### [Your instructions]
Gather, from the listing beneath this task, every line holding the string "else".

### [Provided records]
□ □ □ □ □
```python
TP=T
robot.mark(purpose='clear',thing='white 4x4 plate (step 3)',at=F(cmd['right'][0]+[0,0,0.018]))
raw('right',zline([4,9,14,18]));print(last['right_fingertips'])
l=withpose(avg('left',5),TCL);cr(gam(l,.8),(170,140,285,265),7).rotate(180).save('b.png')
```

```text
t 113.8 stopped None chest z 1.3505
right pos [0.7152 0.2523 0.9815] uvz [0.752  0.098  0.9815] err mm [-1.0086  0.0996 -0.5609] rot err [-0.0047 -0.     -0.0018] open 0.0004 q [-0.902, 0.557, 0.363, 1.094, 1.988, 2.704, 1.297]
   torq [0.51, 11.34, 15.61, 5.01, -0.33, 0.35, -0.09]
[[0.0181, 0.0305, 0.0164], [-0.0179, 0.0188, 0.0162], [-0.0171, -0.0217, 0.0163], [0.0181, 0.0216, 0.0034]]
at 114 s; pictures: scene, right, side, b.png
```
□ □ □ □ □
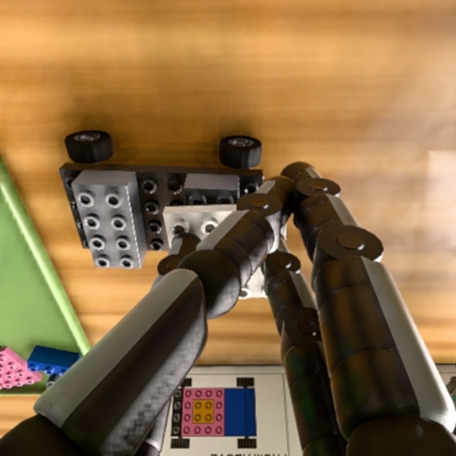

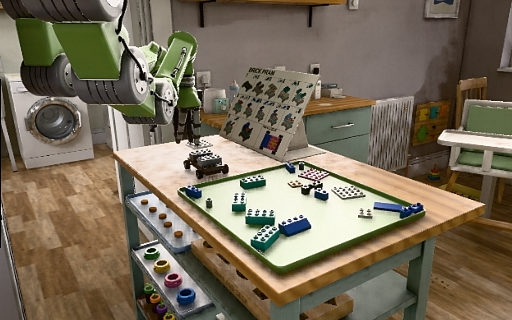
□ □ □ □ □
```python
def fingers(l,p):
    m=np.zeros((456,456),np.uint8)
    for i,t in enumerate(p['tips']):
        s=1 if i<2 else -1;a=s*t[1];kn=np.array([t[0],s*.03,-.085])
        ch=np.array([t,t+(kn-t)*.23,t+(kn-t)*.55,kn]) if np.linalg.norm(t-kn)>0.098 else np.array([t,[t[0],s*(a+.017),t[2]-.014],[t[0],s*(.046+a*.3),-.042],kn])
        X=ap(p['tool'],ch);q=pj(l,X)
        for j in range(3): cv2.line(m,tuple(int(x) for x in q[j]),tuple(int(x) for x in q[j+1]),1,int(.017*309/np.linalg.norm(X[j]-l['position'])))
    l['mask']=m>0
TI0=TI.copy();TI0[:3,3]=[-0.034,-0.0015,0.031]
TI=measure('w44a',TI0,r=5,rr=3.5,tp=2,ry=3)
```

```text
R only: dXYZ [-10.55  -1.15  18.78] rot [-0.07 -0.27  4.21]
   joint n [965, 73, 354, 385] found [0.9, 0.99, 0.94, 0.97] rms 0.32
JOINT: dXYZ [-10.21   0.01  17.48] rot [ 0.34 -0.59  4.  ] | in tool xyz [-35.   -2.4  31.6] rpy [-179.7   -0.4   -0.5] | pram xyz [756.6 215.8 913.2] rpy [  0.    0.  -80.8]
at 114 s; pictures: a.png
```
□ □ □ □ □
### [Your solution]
        s=1 if i<2 else -1;a=s*t[1];kn=np.array([t[0],s*.03,-.085])
        ch=np.array([t,t+(kn-t)*.23,t+(kn-t)*.55,kn]) if np.linalg.norm(t-kn)>0.098 else np.array([t,[t[0],s*(a+.017),t[2]-.014],[t[0],s*(.046+a*.3),-.042],kn])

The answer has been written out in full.